En plus de fournir les premiers aperçus sur les origines biologiques de la schizophrénie, ces travaux soulèvent la possibilité de développer un jour des thérapies qui pourraient baisser le niveau d’élagage synaptique chez les personnes qui présentent des symptômes précoces de schizophrénie.

Ce serait une approche radicalement différente des thérapies médicales actuelles, qui ne s’attaquent qu’à un symptôme spécifique de la schizophrénie – la psychose – plutôt qu’aux causes profondes du trouble, et qui n’arrêtent pas le déclin cognitif ou les autres symptômes de la maladie.

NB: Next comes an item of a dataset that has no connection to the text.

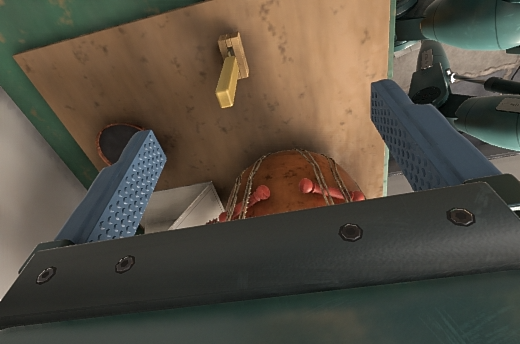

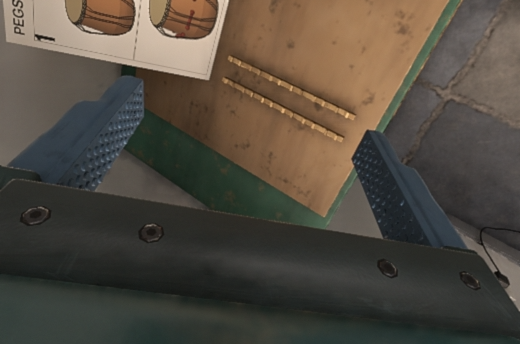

Les chercheurs soulignent que les thérapies basées sur ces résultats sont encore à des années lumière. Néanmoins, le fait que l’on sache déjà beaucoup de choses sur le rôle des protéines du complément dans le système immunitaire signifie que les chercheurs peuvent puiser dans une mine de connaissances existantes pour identifier les approches thérapeutiques possibles. Par exemple, des médicaments anticomplémentaires sont déjà en cours de développement pour traiter d’autres maladies.

« Dans ce domaine de la science, notre rêve a été de trouver des mécanismes de maladie qui conduisent à de nouveaux types de traitements », a déclaré McCarroll. « Ces résultats montrent qu’il est possible de passer des données génétiques à une nouvelle façon de penser à la manière dont une maladie se développe – ce dont nous avions grandement besoin. »

Ces travaux ont été soutenus par le Stanley Center for Psychiatric Research du Broad Institute et par les National Institutes of Health (subventions U01MH105641, R01MH077139 et T32GM007753).

Adaptés d’un communiqué de presse du Broad Institute.